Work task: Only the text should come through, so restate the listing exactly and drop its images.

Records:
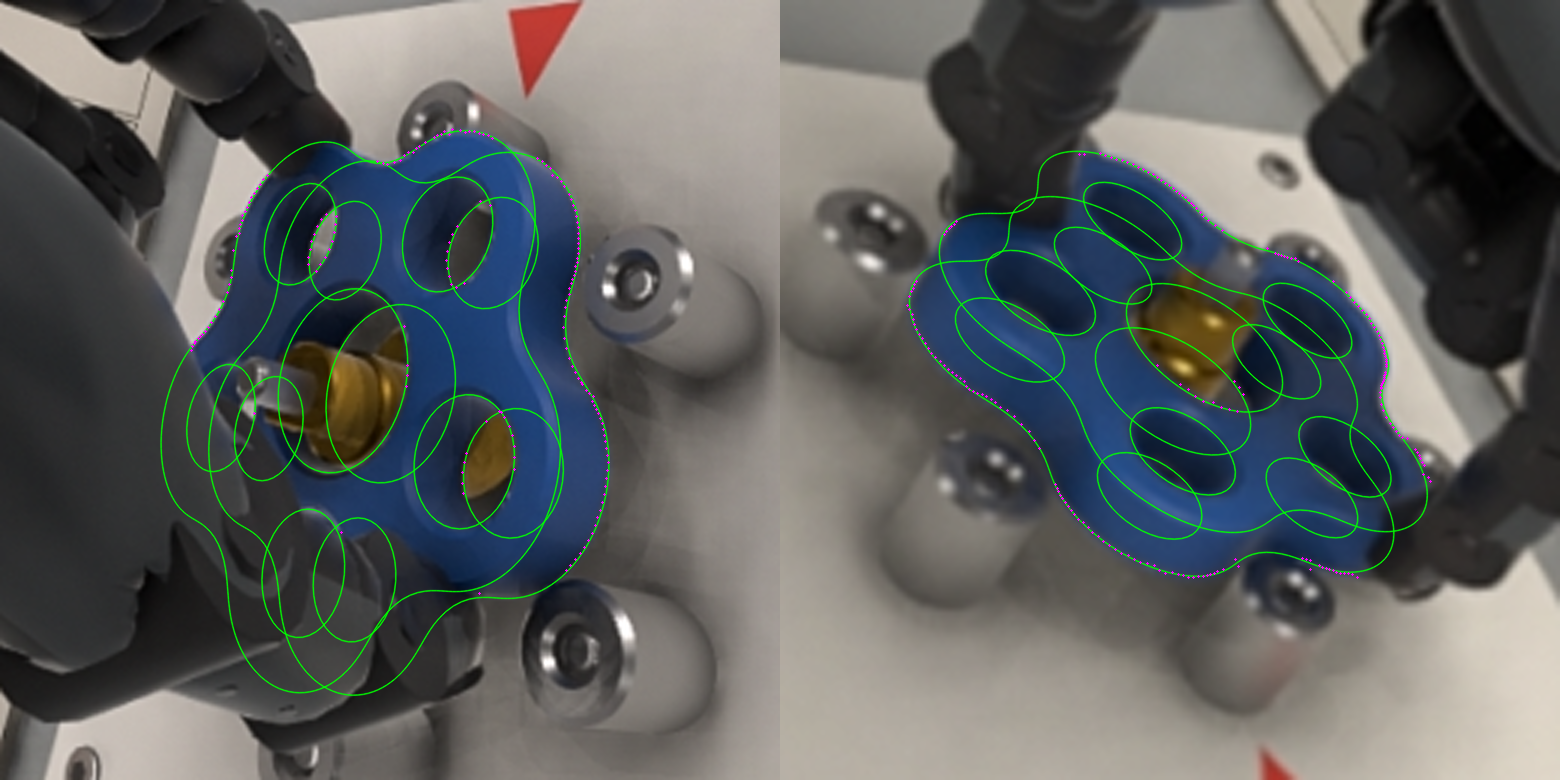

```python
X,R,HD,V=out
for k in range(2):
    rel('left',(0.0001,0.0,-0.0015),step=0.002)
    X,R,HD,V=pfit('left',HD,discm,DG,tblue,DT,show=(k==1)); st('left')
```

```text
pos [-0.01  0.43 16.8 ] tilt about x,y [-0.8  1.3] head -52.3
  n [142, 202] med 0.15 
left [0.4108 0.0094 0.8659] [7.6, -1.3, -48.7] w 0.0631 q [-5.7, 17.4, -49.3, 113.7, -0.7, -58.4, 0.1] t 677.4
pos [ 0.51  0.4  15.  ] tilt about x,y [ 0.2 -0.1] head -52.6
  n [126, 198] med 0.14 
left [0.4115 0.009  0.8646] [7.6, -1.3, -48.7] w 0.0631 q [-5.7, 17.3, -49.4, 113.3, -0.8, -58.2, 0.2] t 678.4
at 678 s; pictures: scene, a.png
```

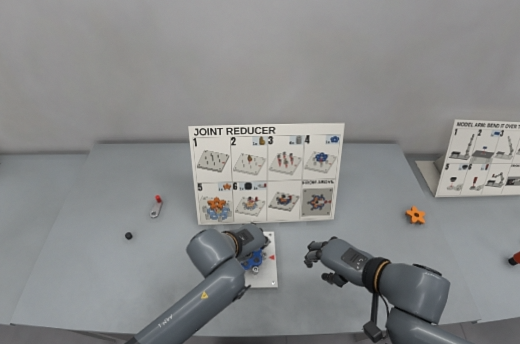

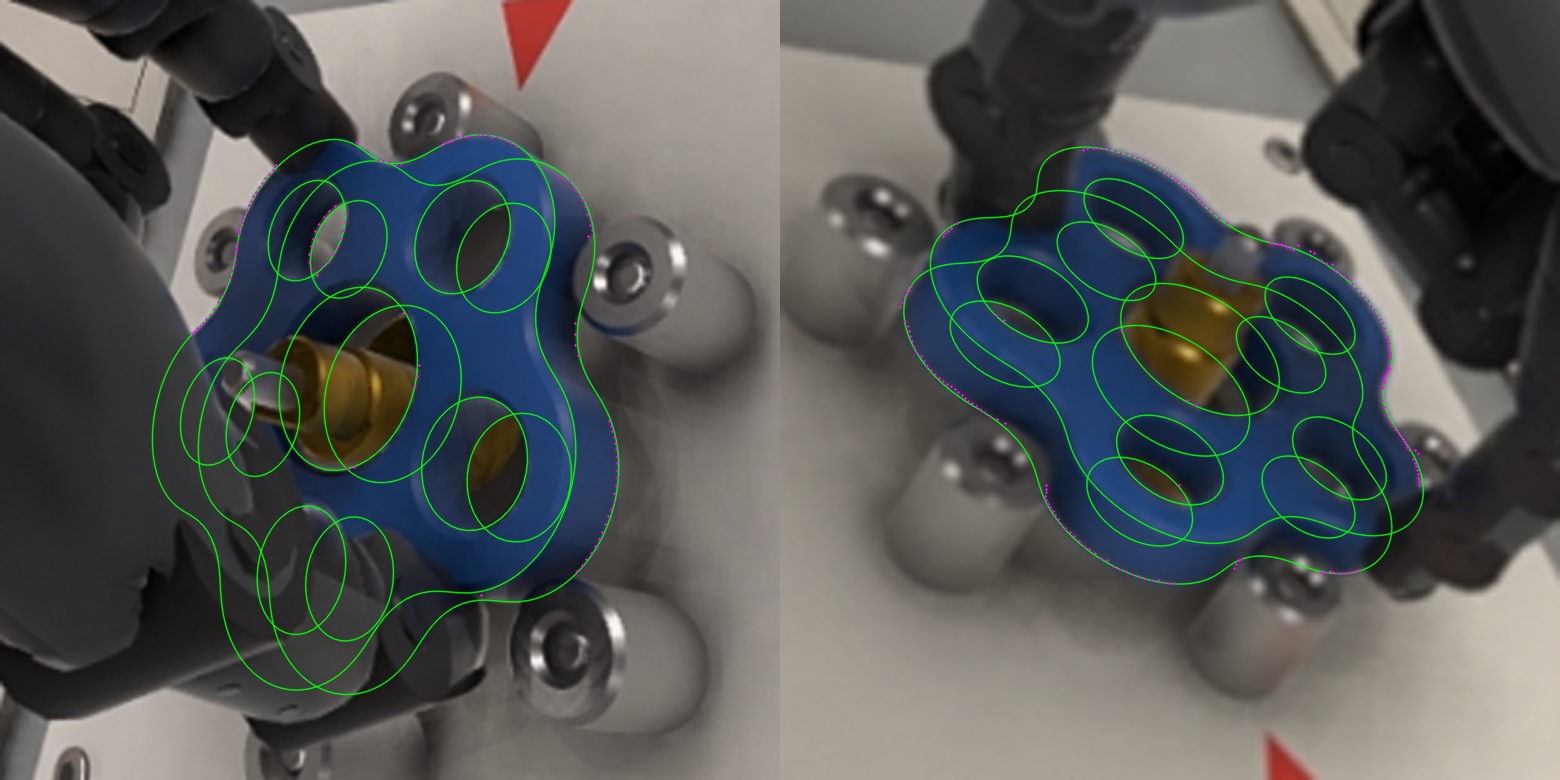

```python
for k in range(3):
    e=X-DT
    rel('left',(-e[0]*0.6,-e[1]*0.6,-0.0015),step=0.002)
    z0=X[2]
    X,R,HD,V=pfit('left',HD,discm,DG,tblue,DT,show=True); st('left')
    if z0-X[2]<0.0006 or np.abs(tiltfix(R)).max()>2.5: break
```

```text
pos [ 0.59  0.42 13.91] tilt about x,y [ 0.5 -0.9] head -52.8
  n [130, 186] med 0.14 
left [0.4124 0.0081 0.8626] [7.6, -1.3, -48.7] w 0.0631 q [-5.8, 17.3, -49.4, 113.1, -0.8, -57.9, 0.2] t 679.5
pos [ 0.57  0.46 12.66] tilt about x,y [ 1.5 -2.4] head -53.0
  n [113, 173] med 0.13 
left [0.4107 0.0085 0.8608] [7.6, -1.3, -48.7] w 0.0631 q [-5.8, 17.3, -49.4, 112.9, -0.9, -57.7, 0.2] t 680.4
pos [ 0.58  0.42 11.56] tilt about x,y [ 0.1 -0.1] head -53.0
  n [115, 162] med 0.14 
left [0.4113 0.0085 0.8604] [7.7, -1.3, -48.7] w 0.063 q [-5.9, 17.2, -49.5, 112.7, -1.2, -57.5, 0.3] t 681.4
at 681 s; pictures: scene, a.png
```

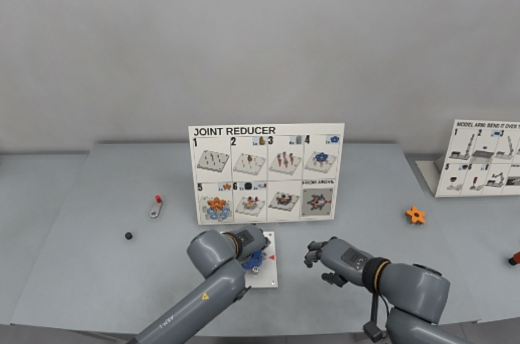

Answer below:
```python
X,R,HD,V=out
for k in range(2):
    rel('left',(0.0001,0.0,-0.0015),step=0.002)
    X,R,HD,V=pfit('left',HD,discm,DG,tblue,DT,show=(k==1)); st('left')
```

```text
pos [-0.01  0.43 16.8 ] tilt about x,y [-0.8  1.3] head -52.3
  n [142, 202] med 0.15 
left [0.4108 0.0094 0.8659] [7.6, -1.3, -48.7] w 0.0631 q [-5.7, 17.4, -49.3, 113.7, -0.7, -58.4, 0.1] t 677.4
pos [ 0.51  0.4  15.  ] tilt about x,y [ 0.2 -0.1] head -52.6
  n [126, 198] med 0.14 
left [0.4115 0.009  0.8646] [7.6, -1.3, -48.7] w 0.0631 q [-5.7, 17.3, -49.4, 113.3, -0.8, -58.2, 0.2] t 678.4
at 678 s; pictures: scene, a.png
```



```python
for k in range(3):
    e=X-DT
    rel('left',(-e[0]*0.6,-e[1]*0.6,-0.0015),step=0.002)
    z0=X[2]
    X,R,HD,V=pfit('left',HD,discm,DG,tblue,DT,show=True); st('left')
    if z0-X[2]<0.0006 or np.abs(tiltfix(R)).max()>2.5: break
```

```text
pos [ 0.59  0.42 13.91] tilt about x,y [ 0.5 -0.9] head -52.8
  n [130, 186] med 0.14 
left [0.4124 0.0081 0.8626] [7.6, -1.3, -48.7] w 0.0631 q [-5.8, 17.3, -49.4, 113.1, -0.8, -57.9, 0.2] t 679.5
pos [ 0.57  0.46 12.66] tilt about x,y [ 1.5 -2.4] head -53.0
  n [113, 173] med 0.13 
left [0.4107 0.0085 0.8608] [7.6, -1.3, -48.7] w 0.0631 q [-5.8, 17.3, -49.4, 112.9, -0.9, -57.7, 0.2] t 680.4
pos [ 0.58  0.42 11.56] tilt about x,y [ 0.1 -0.1] head -53.0
  n [115, 162] med 0.14 
left [0.4113 0.0085 0.8604] [7.7, -1.3, -48.7] w 0.063 q [-5.9, 17.2, -49.5, 112.7, -1.2, -57.5, 0.3] t 681.4
at 681 s; pictures: scene, a.png
```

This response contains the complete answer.